Dans l’intégration post-acquisition :
– une maîtrise de la dynamique et de la motivation des équipes, une gestion des facteurs culturels et managériaux de l’entreprise cible ;
– une allocation des ressources nécessaires pour piloter l’intégration et une mise en place de systèmes de contrôle d’implémentation de la stratégie définie ;
– une adaptation de la culture de l’entreprise commune à un nouvel ensemble.
À chacune de ces étapes, une dimension culturelle et linguistique ajoute un niveau de complexité supplémentaire par rapport à la gestion du même processus sur le marché domestique. S’appuyer sur des partenaires locaux maîtrisant ces spécificités peut s’avérer indispensable pour la réussite de l’opération.
 
Conclusion
 
Chaque modèle d’implantation sur le marché polonais a ses avantages et inconvénients et la décision finale sur le mode d’implantation dépend surtout de la caractéristique propre à la PME/ETI, des spécificités de son marché et de son environnement concurrentiel. Il ne s’agit donc pas de condamner ou privilégier un modèle de croissance parmi les trois, mais de s’adapter à chaque contexte.

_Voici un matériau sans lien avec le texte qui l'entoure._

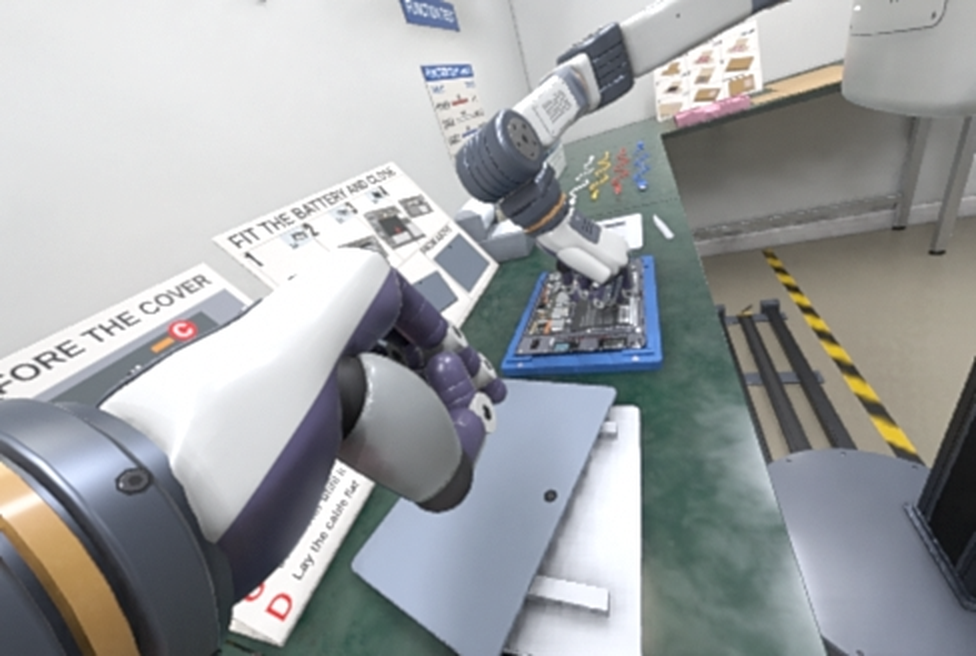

Sur les segments de marchés matures (segments à faible croissance), la consolidation par acquisition est généralement la plus efficace et la plus créatrice de valeur. Elle permet d’apporter la plateforme de croissance, de consolider les marchés rapidement et d’acquérir un management local de qualité.
Sur les segments du marché en développement, la croissance organique à partir d’une plateforme suffisamment significative est généralement la meilleure solution.
Dans les deux cas, les conditions suivantes doivent être remplies pour réussir une stratégie d’implantation sur un marché : mettre en œuvre une organisation, des processus, des systèmes de contrôle de motivation et de délégation adaptés à chaque modèle de croissance. Le principal enjeu est de faire évoluer les organisations en fonction de la stratégie choisie et de définir le niveau de délégation et de ressources locales par rapport aux organisations historiques.
 
Sources de l’article :
Rapport de la Chambre de commerce et d’industrie française en Pologne et de KPMG Pologne : 20 ans d’investissements français en Pologne, juillet 2014, ministère du Trésor public polonais, Center for Economics and Business Research, Eurostat.
 
À propos de l’auteur 
 
Titulaire d’un master d’économie et de la certification CFA, Marcin Tobor a cumulé 12 ans d’expérience professionnelle en France, Luxembourg et Pologne, travaillant pour le compte d’entreprises françaises, de fonds d’investissement et d’institutions financières, où il a exercé des fonctions dans le contrôle de gestion, la direction financière, l’investissement et la gestion de participations.
Marcin Tobor dirige désormais la filiale de Pramex International à Varsovie, où il conduit des opérations d’acquisitions et de cessions pour les small et mid caps françaises de différents secteurs et conseille les entreprises dans leur implantation sur le marché polonais.